Mechanical properties and yield asymmetry of Mg-Y-Zn alloys: Competitive behavior of second phases

Microstructure and mechanical properties evolution of as-cast Mg-Y-Zn alloys have been systematically investigated with various phase types via adjusting Y/Zn ratio. The results show that the investigated alloys have typical a-Mg dendritic microstructure with different intermetallic compounds including I phase, I + W phases, W phase, LPSO + W phases and LPSO phase. Phase evolution in Mg-Y-Zn alloys is analyzed in detail combining microstructure observations and differential scanning calorimetry results.
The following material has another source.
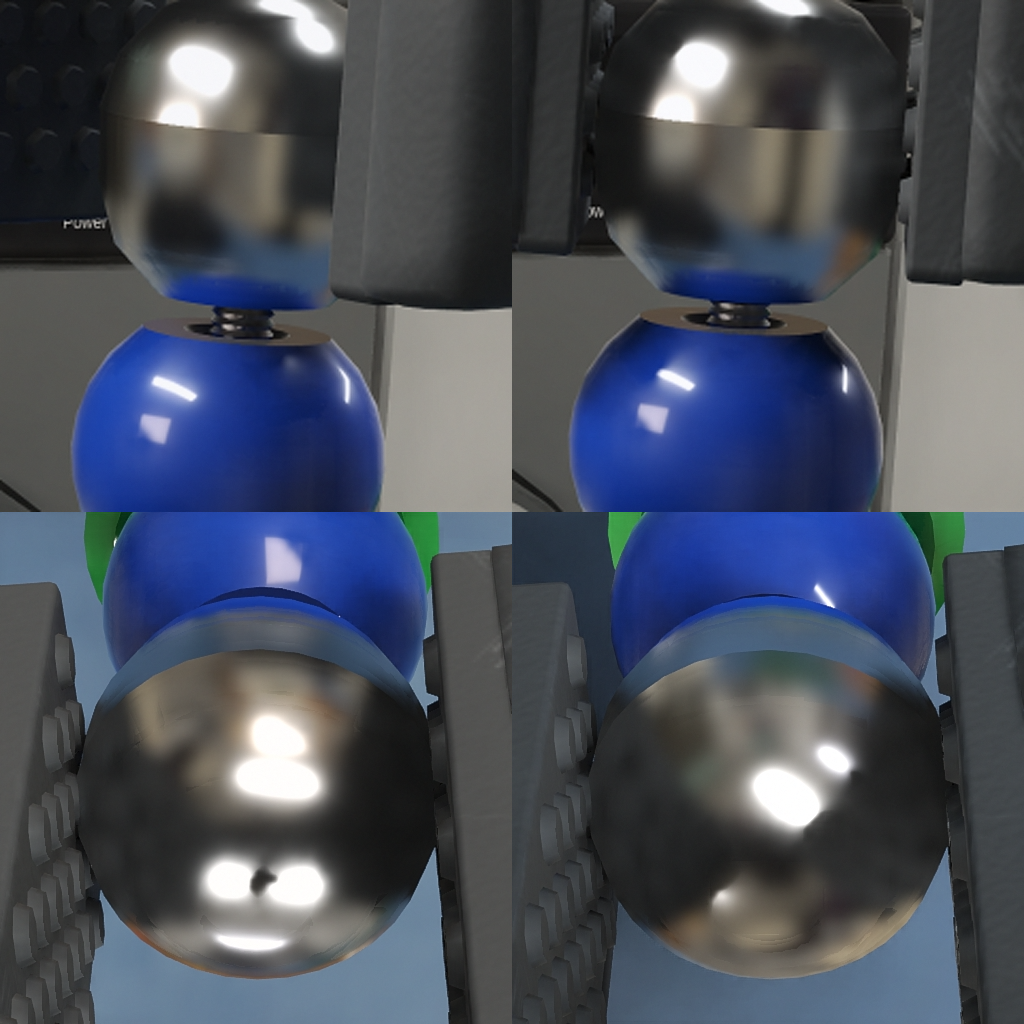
Strengthening effects of mechanical properties with five different compositions indicate that the second phase strengthening is the main strengthening mechanism, and that the contribution follows the order of W > I + W > LPSO + W > I > LPSO. Based on transmission electron microscopy analysis, the lamellar W phase effectively hinders dislocation movement compared to other phases, and alloys with W phase exhibit high strength. LPSO phase shows fracture and kink bands during tension and compression, respectively, which leads to evident yield asymmetry (> 1.1) in alloys containing LPSO. Other alloys with I or W phase have a yield anisotropy around 1.0. The tensile property of Mg-Y-Zn alloys is enough for mechanical design.